Invero, la condotta posta in essere dall'imputato - consistita nell'investire la vittima passandole sul piede con la ruota della propria autovettura e provocandone la caduta, con la conseguenza di provocarle lesioni consistite in contusioni e traumi della regione lombare e al polso ed al piede - deve senza dubbio inquadrarsi in una di quelle azioni definibili come del tutto sproporzionate rispetto alla spinta criminosa collegata alla mancata accettazione della fine di un rapporto sentimentale con la persona offesa ed all'istinto - come già detto, banale e frequente, pur nella drammaticità delle sue conseguenze - di mantenere, attraverso la gelosia, una qualche forma di controllo dell'altro.

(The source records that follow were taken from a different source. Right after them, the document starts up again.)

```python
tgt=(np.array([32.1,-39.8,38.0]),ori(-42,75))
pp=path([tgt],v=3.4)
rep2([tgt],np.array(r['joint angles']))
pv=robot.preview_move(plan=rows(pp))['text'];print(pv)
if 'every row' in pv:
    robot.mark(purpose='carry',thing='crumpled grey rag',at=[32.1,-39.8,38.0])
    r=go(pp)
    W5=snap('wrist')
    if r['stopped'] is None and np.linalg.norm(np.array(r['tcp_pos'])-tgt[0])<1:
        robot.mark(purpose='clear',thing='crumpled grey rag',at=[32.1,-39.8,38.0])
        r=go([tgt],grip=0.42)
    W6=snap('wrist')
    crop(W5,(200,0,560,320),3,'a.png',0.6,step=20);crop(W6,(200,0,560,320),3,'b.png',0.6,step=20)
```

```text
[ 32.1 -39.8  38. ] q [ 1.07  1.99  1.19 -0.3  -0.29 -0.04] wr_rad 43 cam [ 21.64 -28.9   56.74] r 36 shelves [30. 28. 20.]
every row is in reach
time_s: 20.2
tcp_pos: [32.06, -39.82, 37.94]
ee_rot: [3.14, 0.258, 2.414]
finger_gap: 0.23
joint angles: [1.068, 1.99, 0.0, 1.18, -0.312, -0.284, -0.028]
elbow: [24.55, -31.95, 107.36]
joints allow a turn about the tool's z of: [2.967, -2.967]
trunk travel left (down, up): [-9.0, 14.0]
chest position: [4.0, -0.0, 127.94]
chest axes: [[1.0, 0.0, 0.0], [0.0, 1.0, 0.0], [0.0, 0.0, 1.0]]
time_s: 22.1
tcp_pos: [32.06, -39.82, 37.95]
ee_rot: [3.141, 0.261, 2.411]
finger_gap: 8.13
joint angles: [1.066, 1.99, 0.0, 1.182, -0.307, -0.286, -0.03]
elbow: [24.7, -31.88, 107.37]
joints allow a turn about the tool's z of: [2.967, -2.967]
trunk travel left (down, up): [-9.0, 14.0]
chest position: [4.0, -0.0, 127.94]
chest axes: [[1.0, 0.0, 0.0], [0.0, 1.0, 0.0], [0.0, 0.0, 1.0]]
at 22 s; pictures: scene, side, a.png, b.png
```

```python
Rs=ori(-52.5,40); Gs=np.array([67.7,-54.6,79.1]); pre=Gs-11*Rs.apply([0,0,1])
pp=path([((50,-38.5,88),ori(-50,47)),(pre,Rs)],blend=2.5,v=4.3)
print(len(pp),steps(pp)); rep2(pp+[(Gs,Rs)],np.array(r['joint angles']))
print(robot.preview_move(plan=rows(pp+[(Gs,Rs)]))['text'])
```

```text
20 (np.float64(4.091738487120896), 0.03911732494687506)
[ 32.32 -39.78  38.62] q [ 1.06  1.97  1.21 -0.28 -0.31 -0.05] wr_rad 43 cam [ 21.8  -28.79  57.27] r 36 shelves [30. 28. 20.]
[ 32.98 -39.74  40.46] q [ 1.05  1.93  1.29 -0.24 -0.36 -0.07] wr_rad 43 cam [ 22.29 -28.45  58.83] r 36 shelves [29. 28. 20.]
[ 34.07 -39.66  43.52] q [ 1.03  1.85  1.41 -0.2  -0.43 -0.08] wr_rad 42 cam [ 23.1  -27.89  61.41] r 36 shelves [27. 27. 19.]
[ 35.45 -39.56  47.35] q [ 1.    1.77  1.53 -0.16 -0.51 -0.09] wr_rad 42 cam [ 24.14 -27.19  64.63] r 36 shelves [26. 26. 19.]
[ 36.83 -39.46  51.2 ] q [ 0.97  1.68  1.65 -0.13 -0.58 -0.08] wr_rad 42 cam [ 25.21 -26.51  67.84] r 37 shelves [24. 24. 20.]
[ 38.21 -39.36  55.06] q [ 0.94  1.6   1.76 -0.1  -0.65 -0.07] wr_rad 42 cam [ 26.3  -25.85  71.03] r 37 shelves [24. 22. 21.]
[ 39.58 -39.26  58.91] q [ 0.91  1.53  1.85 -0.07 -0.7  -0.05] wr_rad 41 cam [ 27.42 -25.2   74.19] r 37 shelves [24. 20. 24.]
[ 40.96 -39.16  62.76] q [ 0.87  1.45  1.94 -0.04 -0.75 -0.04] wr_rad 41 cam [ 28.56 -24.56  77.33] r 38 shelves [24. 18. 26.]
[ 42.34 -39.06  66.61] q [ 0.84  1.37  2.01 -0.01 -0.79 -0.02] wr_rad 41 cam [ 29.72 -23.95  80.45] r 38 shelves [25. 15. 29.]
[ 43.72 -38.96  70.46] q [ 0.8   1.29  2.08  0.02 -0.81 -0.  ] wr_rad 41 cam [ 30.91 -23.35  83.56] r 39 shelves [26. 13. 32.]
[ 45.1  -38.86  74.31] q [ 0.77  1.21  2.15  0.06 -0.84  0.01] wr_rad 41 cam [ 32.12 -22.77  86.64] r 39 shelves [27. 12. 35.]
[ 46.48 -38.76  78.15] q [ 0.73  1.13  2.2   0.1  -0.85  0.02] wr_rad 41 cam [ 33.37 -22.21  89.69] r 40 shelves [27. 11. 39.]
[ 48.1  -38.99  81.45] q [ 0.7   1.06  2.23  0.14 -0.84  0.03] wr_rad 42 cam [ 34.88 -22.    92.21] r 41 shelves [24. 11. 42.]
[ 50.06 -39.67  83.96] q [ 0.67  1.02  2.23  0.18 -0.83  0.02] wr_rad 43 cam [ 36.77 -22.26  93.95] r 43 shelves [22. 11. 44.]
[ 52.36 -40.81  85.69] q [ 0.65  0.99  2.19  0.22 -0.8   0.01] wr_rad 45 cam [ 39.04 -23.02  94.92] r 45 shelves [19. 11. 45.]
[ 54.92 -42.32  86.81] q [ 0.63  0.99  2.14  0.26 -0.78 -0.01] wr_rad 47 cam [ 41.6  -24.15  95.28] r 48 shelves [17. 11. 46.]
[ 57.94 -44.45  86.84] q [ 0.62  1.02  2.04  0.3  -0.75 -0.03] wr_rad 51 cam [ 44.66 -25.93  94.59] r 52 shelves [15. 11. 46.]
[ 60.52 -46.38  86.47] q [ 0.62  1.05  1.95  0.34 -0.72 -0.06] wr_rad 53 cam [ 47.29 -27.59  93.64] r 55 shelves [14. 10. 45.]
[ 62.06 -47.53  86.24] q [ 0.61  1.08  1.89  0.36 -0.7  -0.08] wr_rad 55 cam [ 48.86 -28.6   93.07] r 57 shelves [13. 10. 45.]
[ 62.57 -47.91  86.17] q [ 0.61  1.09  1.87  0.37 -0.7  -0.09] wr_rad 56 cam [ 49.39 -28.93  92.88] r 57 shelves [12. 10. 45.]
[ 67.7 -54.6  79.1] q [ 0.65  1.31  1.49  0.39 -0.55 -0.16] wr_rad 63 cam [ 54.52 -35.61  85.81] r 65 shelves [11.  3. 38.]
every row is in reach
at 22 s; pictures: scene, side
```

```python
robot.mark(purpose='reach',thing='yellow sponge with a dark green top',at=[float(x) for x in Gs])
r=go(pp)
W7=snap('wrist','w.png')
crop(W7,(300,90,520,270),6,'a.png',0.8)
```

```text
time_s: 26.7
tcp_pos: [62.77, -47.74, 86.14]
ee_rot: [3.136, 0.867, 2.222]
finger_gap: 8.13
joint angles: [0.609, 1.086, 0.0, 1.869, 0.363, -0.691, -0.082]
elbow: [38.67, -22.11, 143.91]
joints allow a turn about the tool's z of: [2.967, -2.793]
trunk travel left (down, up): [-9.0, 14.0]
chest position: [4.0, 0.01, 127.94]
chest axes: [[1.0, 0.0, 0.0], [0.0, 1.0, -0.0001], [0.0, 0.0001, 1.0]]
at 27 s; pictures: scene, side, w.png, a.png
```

In altre parole, devono essere respinte interpretazioni che avallino, anche solo non considerandone la sproporzionata gravità, inaccettabili tentativi, attuati attraverso la violenza, di tenere in piedi un rapporto affettivo, in una società in cui la tutela della libertà di autodeterminazione degli individui nelle scelte della propria vita privata assume il rango di valore primario ai sensi dell'art. 2 Cost..


Nel caso del ricorrente, dunque, si giustifica e comprende, anche a livello motivazionale, la decisione della Corte d'Appello di Napoli di ritenere sussistente l'aggravante dei futili motivi ponendo in relazione la libertà della vittima di autodeterminarsi rispetto alla scelta di porre fine alla relazione con l'imputato e l'ingiustificata e sproporzionata reazione violenta di costui, motivata dalla gelosia e dal rancore per l'abbandono subito.


4. Per la natura e le circostanze di accadimento dei fatti deve essere disposto, infine, che, in caso di diffusione del presente provvedimento, siano omesse le generalità e gli altri dati identificativi a norma del D.Lgs. n. 196 del 2003, art. 52 in quanto imposto dalla legge.


P.Q.M.

Rigetta il ricorso e condanna il ricorrente al pagamento delle spese processuali.


In caso di diffusione del presente provvedimento omettere le generalità e gli altri dati identificativi a norma del D.Lgs. n. 196 del 2003, art. 52 in quanto imposto dalla legge.


Così deciso in Roma, il 21 maggio 2019.